Jeez, what a con man. It was five blocks at least. I said, 'Okay, I'll drive us over.'

'Can't we walk?'

'Walk?' I said. 'Are you kidding me?'

I couldn't get used to hearing his voice. It was like hearing a dead man speak. What made it so strange was that he sounded normal, just like everybody else. All that I wanted to do right now was to get him off the street somehow so that I could prise the story behind the Paradise mystery out of him. I didn't plan to let him slip through my hands like Mercado had.

I led the way around the back of the club, through an open gate in a chain link fence which gave into a yard full of rusting old refrigerators stacked three-deep.

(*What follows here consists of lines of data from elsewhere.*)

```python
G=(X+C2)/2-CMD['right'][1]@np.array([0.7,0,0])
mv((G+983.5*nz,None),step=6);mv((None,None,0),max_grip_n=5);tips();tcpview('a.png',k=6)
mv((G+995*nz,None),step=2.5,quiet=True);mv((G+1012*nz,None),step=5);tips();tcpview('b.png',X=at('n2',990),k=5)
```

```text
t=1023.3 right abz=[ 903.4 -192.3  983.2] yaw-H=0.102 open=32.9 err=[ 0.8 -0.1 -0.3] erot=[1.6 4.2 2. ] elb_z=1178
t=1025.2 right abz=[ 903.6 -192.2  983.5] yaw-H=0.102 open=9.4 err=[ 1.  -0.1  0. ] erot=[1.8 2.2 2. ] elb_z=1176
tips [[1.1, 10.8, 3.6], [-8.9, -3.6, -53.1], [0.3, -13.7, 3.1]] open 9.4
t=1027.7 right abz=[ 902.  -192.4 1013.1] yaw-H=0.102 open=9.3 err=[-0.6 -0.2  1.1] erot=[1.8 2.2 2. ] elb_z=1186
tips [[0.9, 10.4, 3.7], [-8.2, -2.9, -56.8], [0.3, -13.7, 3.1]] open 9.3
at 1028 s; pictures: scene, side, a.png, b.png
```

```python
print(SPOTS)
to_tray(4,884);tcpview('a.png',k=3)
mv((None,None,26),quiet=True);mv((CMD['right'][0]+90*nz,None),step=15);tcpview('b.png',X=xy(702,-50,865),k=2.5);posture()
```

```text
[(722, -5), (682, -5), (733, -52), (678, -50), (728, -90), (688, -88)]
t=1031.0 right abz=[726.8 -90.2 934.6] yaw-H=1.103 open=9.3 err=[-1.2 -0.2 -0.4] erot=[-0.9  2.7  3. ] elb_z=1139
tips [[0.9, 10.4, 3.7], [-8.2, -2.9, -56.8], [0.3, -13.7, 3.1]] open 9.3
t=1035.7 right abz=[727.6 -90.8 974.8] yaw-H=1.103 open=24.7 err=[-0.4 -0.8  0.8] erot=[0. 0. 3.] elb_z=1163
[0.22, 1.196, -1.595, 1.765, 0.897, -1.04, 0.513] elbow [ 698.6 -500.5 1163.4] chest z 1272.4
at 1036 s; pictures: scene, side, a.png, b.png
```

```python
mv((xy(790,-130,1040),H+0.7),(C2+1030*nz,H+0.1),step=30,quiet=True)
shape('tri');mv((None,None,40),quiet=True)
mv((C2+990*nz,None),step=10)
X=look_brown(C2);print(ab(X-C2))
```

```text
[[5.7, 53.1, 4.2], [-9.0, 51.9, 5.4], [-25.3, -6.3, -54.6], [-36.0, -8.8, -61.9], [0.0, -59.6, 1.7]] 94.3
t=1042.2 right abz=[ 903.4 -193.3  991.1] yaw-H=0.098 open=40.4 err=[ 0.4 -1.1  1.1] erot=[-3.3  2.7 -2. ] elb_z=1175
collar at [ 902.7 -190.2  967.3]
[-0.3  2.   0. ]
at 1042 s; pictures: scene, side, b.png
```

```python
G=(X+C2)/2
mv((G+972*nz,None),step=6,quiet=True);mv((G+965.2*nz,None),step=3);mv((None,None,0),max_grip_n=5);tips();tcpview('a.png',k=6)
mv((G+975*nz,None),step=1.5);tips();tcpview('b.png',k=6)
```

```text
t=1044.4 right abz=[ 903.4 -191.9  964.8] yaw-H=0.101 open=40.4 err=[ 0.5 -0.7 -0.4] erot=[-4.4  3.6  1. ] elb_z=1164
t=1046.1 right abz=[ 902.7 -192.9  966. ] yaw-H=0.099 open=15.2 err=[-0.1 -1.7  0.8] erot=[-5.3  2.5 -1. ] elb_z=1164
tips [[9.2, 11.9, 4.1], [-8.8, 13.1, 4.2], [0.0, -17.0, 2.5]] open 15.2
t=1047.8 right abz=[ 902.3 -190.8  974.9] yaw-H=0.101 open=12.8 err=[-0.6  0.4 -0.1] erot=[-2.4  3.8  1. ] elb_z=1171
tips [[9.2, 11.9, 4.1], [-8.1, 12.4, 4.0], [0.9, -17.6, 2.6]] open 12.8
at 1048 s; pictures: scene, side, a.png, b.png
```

A single spotlight shone down from a corner pole, throwing long shadows onto the cinderblock wall that was the back of the club building. Aluminum vents turned on the roof, echoing tinnily with a ghost of the Tina Turner music that was playing inside.

I heard him stop behind me.

'Where is it?' he said.

I was starting to turn, but he was faster. I saw something drop in front of my eyes and reached up in a reflexive gesture to brush it away, and that was what saved me; my fingers were hooked under the noose as he jerked it tight around my neck and my knuckles crushed hard against my throat. He pulled on it again, probably hoping to black me out anyway. It wasn't as thin as piano wire, but it was fine enough to bite into my palm and cause as much concentrated pain as anything I can remember.